Nora had to think a moment. “Libya.”

“—Libya. All these people are meeting up someplace, and that place is most likely where they're holding Mr. Baron. In the morning, you and I are going to Norfolk. My people in London are calling me back with the address of Mr. Howard's house there, and I figure it's the best place to start looking.”

Nora took off her jacket and lay down on the bed. Staring up at the ceiling, she said, “We only have a few hours. Three o'clock tomorrow afternoon…”

“Yes, but now we have something we didn't have before. We have Mr. Howard's entire agency. They're all looking for Maurice Dolin, and Mr. Howard's death has convinced them that Dolin is involved in the arms deal. Our work is finally being acknowledged by the brass.
More
than acknowledged: They've joined us in it. By noon tomorrow, Norfolk will be swarming with field agents. All roads and airports will be monitored, and all big cars and lorries will be stopped and inspected. Dolin and his friends won't be able to go anywhere. Rest now, Nora. I have a good feeling about this.”

Nora nodded and shut her eyes. The pillow was soft beneath her head. Her last thought before sleep overcame her was that finding Dolin and the weapons was all well and good, but it wouldn't necessarily save her husband…

She was awakened a moment later, or so she thought. Craig was gently shaking her and calling her name. She sat up on the bed, instantly alert, surprised to see sunlight streaming in through the curtains at the window.

“What?” she gasped. “What time is it?”

“Get up, Nora. It's 9:15, time to hit the road.”

She looked up at him, at his beaming face, and felt a glimmer of hope. “What's happened?”

In answer, he reached for her hand and pulled her up from the bed.
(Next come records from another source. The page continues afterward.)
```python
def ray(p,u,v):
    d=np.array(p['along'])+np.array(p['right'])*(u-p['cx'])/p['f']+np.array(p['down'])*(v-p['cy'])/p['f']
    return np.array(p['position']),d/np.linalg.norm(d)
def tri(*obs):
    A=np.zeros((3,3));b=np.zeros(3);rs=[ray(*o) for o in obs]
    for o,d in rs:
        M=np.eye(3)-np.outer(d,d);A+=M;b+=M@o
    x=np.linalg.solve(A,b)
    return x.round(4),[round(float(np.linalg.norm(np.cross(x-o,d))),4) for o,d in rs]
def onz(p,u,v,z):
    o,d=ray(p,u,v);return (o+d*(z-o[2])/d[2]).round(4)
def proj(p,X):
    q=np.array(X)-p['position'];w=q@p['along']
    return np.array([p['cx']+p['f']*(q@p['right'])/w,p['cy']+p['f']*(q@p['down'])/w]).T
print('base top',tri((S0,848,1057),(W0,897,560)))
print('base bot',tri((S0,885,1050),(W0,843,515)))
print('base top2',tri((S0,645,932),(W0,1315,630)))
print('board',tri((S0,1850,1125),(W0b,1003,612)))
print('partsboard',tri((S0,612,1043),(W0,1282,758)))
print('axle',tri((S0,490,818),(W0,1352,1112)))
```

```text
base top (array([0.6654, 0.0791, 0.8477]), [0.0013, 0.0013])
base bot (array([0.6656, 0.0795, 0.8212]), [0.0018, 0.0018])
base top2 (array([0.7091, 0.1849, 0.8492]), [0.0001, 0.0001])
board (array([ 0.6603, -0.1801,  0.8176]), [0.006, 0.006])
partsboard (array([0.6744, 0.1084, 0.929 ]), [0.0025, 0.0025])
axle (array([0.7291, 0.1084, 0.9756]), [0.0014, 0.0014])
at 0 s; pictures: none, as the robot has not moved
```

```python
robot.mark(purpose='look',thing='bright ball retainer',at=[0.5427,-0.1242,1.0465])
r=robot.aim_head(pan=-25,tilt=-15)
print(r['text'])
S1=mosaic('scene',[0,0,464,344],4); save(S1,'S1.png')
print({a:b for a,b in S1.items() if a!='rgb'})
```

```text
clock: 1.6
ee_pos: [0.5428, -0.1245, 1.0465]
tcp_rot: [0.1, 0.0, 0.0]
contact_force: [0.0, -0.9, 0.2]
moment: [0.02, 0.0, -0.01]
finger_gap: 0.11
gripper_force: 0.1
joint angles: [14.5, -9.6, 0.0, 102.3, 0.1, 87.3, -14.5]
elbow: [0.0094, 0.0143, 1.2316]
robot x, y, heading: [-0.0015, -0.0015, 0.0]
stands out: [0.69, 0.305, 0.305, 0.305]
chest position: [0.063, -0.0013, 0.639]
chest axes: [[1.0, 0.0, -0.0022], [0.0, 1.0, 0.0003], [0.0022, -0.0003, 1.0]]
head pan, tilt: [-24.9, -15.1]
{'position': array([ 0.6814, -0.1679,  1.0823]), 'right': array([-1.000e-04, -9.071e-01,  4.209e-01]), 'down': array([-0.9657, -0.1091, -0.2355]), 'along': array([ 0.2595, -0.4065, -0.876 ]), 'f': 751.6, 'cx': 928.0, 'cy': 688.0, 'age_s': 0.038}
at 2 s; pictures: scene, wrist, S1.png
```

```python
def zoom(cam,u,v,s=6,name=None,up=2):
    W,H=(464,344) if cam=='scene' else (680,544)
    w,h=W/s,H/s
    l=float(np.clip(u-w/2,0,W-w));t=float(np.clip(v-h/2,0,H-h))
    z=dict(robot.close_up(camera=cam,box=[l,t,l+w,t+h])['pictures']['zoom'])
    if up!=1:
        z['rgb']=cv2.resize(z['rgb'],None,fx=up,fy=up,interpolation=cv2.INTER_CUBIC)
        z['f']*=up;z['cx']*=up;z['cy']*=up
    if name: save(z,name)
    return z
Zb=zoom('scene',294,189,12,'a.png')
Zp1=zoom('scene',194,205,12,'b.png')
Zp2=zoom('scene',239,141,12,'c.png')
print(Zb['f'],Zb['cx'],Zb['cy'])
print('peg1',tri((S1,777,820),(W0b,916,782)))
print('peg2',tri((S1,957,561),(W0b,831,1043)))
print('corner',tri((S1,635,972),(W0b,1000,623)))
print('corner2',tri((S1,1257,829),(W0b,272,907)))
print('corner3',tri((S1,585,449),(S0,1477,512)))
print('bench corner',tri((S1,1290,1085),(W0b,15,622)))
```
She stood in her stockinged feet, blinking at him as he held up a notepad before her face. Three words were written there in block letters. The first two words were
COWPER FIELD
.

“What's this?” she asked.

Craig was grinning in triumph. “The head office in London called me back just now, and I wrote down what they told me. They were looking for a
Copperfield
in the Norfolk area, and they found it. A small private airfield near Titchwell Marsh, you know, the bird reserve. Not Copperfield—
Cowper
Field!”

Nora nodded, then lowered her gaze to the third word:
LAURELS
. She stared. “Laurels? What's Laurels?”

Craig Elder's grin grew even wider. “That's where we're going. Not Laura's—
Laurels
! It's the name of Mr. Howard's country house!”

Nora didn't even bother to put on her boots. Snatching them up from the floor, she grabbed her coat and bag and marched to the door, with Craig right behind her.